*The previous chapter: #FixzySukabumi: (Chapter 1): Bajingan Bertato Ular
———————————–
Grace, wanita pembunuh bayaran paling ditakuti di New York mencari lelaki bertato ular yang telah membunuh adik dan ibunya. Dunia hitam New York dibuatnya kalang kabut, tak satu pun bajingan di kota berjuluk Big Apple itu lepas dari angkara murka bernama Grace.
———————————–
“Richard, apa kau sudah menemukan informasi yang aku butuhkan?” Grace menepuk sesosok pria tinggi bertubuh atletis yang sedang duduk dan makan siang di Moneeta de La Caffe.
“Kau boleh memanggilku Inspektur Richard, Nona,” ucap pria itu sambil tersenyum jahil.
“Ya, terserah kau saja, Inspektur Richard,” Grace menarik sebuah kursi di depan Richard, lalu menatap wajah sahabatnya itu.
“Em, bisakah kita makan dahulu? Aku sangat lapar setelah berpatroli.” Richard menyantap makanan yang ada di depannya dengan lahap, beef burger jumbo dengan ekstra keju. Grace terlihat mual dibuatnya.
“Apa kau terbiasa makan siang dengan makanan itu?

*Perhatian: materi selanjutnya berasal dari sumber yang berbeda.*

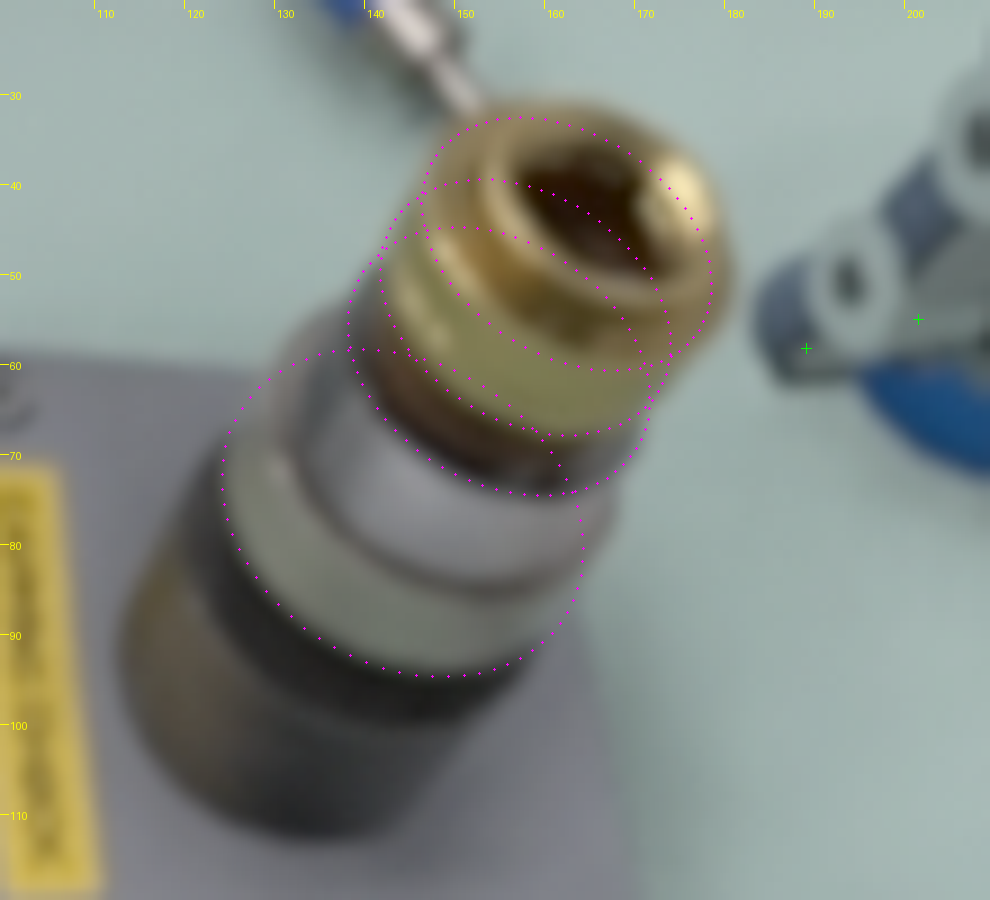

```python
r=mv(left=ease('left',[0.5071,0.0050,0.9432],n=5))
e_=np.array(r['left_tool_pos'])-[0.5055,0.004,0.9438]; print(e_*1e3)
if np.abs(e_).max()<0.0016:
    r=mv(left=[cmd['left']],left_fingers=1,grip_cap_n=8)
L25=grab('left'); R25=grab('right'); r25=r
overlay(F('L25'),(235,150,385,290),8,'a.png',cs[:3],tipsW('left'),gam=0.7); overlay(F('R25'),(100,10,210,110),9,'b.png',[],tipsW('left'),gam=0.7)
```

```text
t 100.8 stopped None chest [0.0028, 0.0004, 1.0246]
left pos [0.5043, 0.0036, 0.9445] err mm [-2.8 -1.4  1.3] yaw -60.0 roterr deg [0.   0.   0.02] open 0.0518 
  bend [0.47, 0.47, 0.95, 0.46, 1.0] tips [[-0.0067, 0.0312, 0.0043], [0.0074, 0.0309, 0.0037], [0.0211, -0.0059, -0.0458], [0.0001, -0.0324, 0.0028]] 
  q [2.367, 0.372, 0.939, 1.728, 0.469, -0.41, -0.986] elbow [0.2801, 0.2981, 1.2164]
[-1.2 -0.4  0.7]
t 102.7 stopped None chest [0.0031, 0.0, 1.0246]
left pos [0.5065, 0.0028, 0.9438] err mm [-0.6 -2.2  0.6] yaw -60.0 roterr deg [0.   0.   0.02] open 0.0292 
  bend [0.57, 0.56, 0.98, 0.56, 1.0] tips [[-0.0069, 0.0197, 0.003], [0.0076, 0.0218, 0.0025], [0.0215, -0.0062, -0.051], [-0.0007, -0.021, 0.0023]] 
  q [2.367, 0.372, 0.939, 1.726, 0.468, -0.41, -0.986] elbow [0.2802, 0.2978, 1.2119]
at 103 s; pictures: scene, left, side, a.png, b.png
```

Aku rasa itu tidak sehat,” Grace mengernyitkan keningnya dan menelan ludah.
“Aku berbeda denganmu, Grace. Kau terbiasa makan salad dan makanan sehat lainnya. Sementara aku, biasa makan makanan penuh lemak,” Richard terus melahap makan siangnya hingga tak tersisa.
“Kau salah, aku juga suka junk food. Tapi tidak segila kau,” Grace menyandarkan tubuhnya ke punggung kursi. Ia mengeluarkan ponselnya, lalu terlihat memotret Richard yang melahap burger itu dengan gigitan besar.

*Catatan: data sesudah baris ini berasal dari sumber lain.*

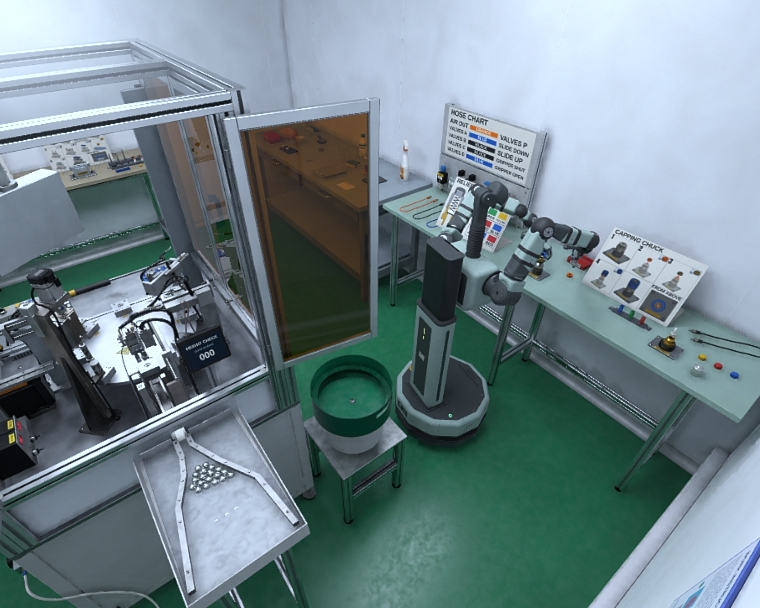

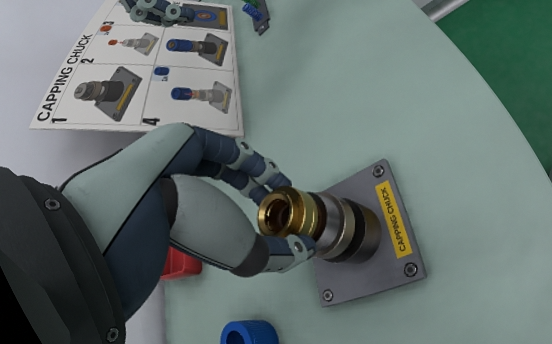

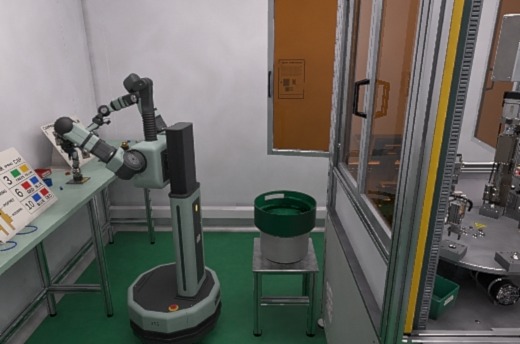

“Hentikan itu! Apa kau akan meng-upload fotoku saat makan ke akun media sosialmu?” Richard mencibir sambil mengunyah potongan burger di mulutnya.

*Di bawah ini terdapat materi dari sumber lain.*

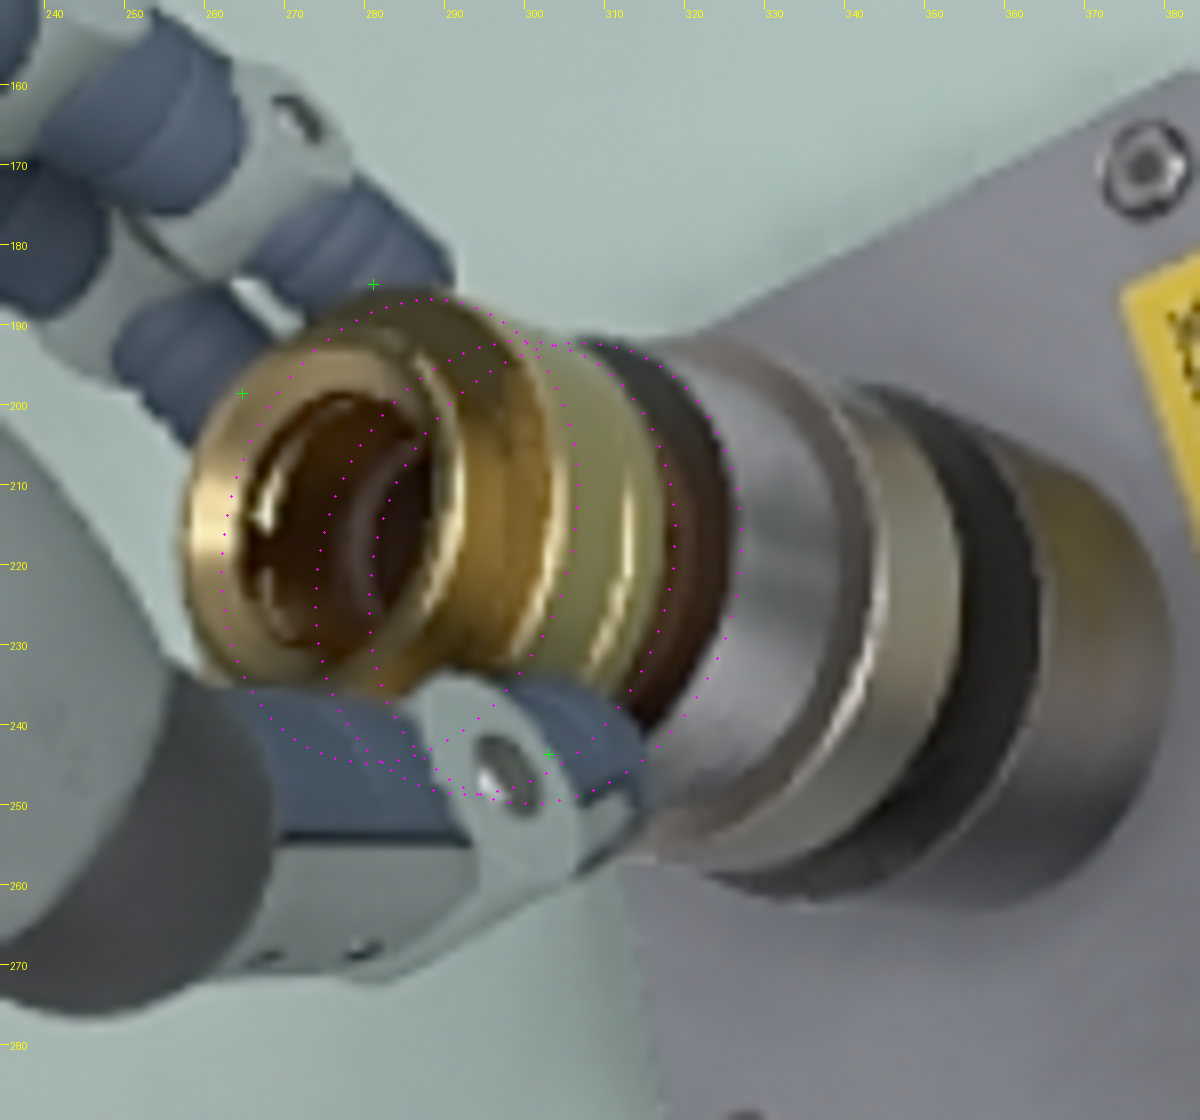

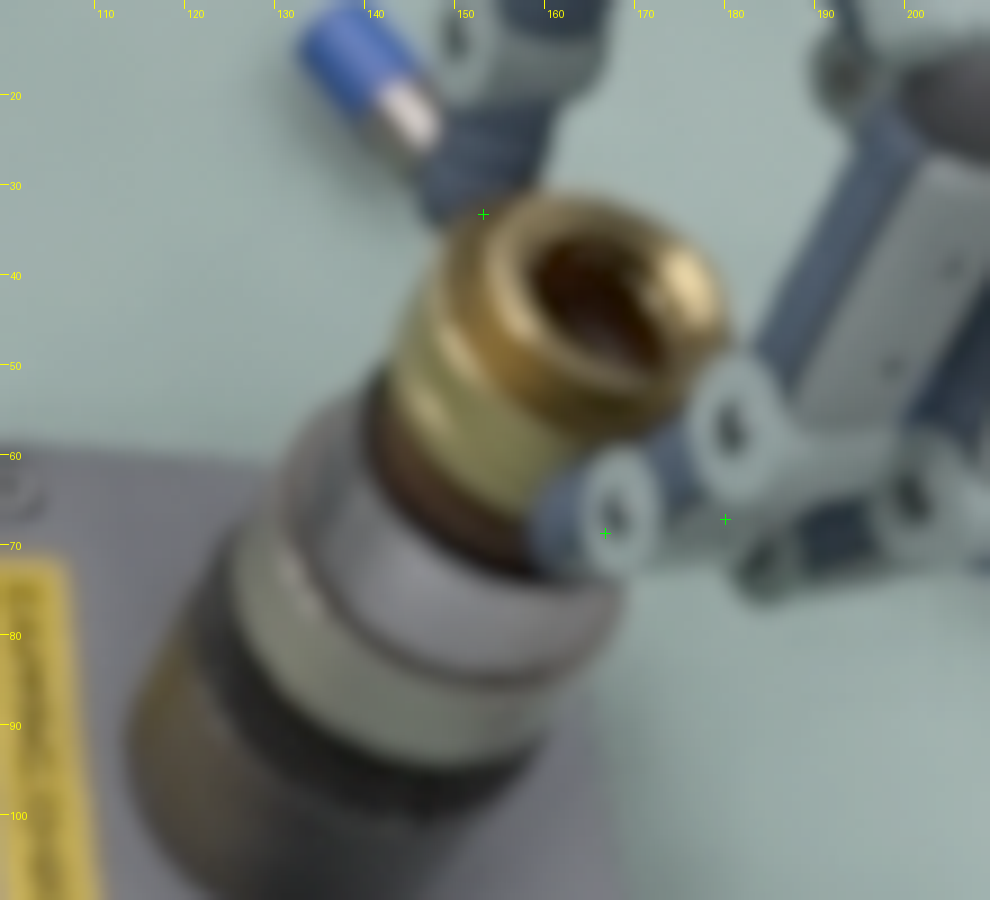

“Tidak, hanya pengingat saja, bahwa aku harus berpikir dua kali untuk mengajakmu makan di luar. Karena mungkin saja kau akan menguras dompetku,” seloroh Grace membuat Richard terbahak.
“Dasar gila! Oh, aku menemukan beberapa informasi untukmu,” Richard mengeluarkan sebuah buku catatan kecil kumal dari dalam saku seragamnya. Ia menyerahkan buku itu dengan tangan yang penuh minyak dan saus. Grace memandangnya dengan jijik.
“Hei, inspektur. Kau baru saja menyentuh burgermu itu. Dan kau menyerahkan catatan kumal mu itu dengan tangan yang kotor,” Grace tersenyum sinis. Richard terbahak dan hampir tersedak.
“Maaf dokter Grace, aku lupa.” Richard mengambil tissue lalu mengelap tangan dan buku catatannya, lalu menyerahkan buku itu pada Grace.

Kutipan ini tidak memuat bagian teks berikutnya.